Most homes run on informal memory. One person knows where the spare batteries are. Someone else remembers which box has the Christmas lights. A third person knows where the appliance manuals went after the move.

That works until the person with the memory is busy, out of the house, or unsure because the item moved. Then the whole household has to search, message, ask or guess.

Ginkgo is designed to turn that private knowledge into shared household knowledge. Not in a heavy or bureaucratic way. More like giving the home a calm, searchable memory.

Why we care about this

There’s a version of this product that’s purely practical: a database of your possessions with a nice interface. That’s useful. But it’s not quite what we’re aiming for.

What we’re really building is a tool for cognitive calm.

The low-grade mental load of tracking where everything is, remembering what you have, and coordinating that knowledge across a household is invisible until it disappears. When it disappears, something else takes its place: a kind of quiet. A sense that your home is working with you rather than requiring constant management.

That might sound like a large claim for a home organisation app. But we genuinely believe that small reductions in daily friction compound over time into something meaningful. Less time looking for things. Less frustration. Fewer half-shouted questions across the house. More mental space for the things that actually matter.

Who we’re building for

Ginkgo is for anyone who shares a home with other people. Families with children. Couples. Housemates. Multigenerational households where everyone has different mental models of where things belong.

It is especially useful for people who move between spaces, including rented homes, holiday lets and properties managed for others, where the map of where things live needs to be explicit rather than assumed.

And it is for people who have tried other organisation systems and found them too rigid, too labour-intensive, or too easy to fall away from. Ginkgo is designed to be genuinely low-maintenance: it should take more effort to not use it than to use it.

What’s coming

We are launching a waitlist now. The app is in active development and we are using it ourselves every day, which means it is getting better every week.

When we launch, the core experience will be: add items, find items, share with your household. Over time, we want to add more, including smarter suggestions, better photo recognition and integrations that make the data go further. But we are starting with the thing that actually matters: making it easy to remember where things live.

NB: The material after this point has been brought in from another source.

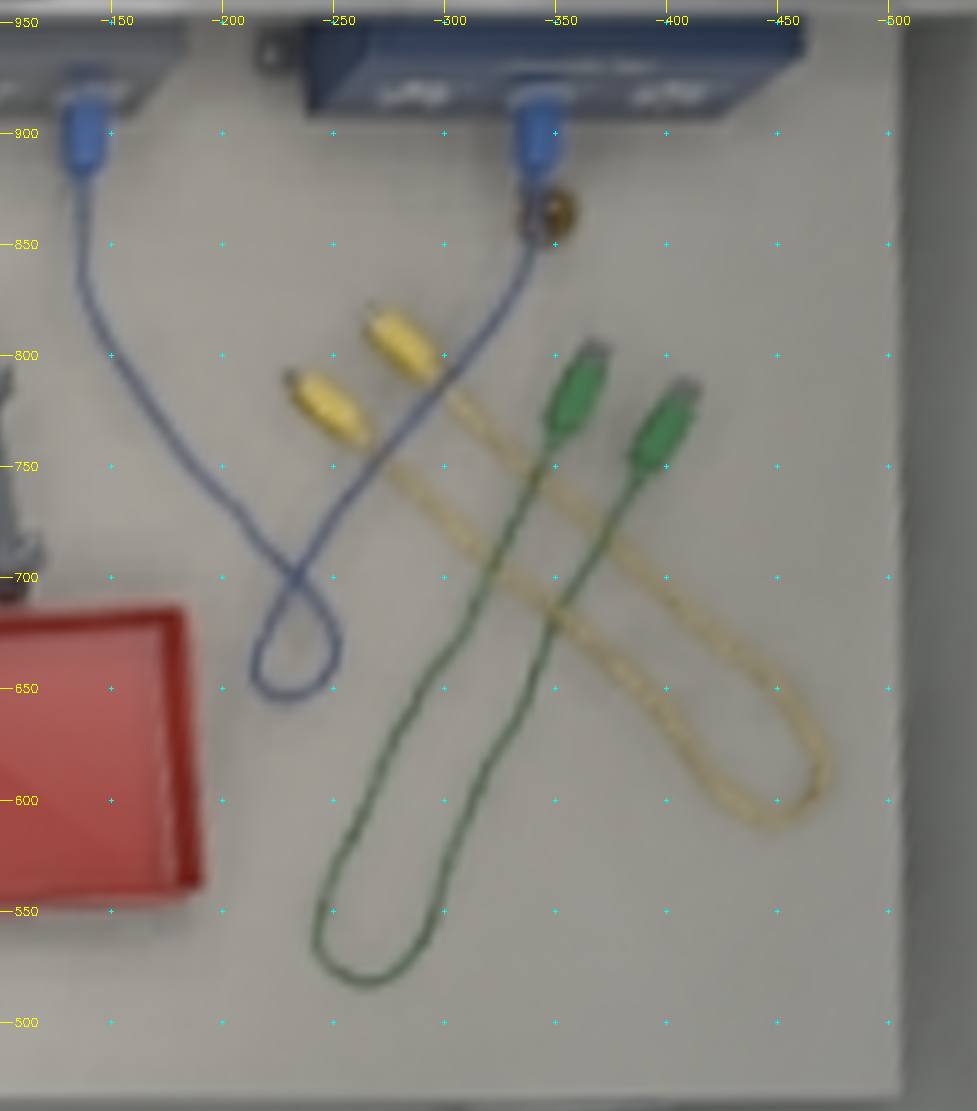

If that sounds useful to you, join the waitlist. We’ll be in touch.

The Ginkgo team

Frequently asked questions

What is Ginkgo?

Ginkgo is a home organisation app that helps you remember where things live. You can add items, record their location, search in plain language and share the information with your household.

Who is Ginkgo for?

Ginkgo is for families, couples, housemates, landlords, letting agents and anyone who wants a simple way to find things at home or across properties.

How is Ginkgo different from a spreadsheet?

A spreadsheet needs structure and manual upkeep. Ginkgo is designed around photos, plain language, household sharing and fast search, so it fits the way people actually remember things.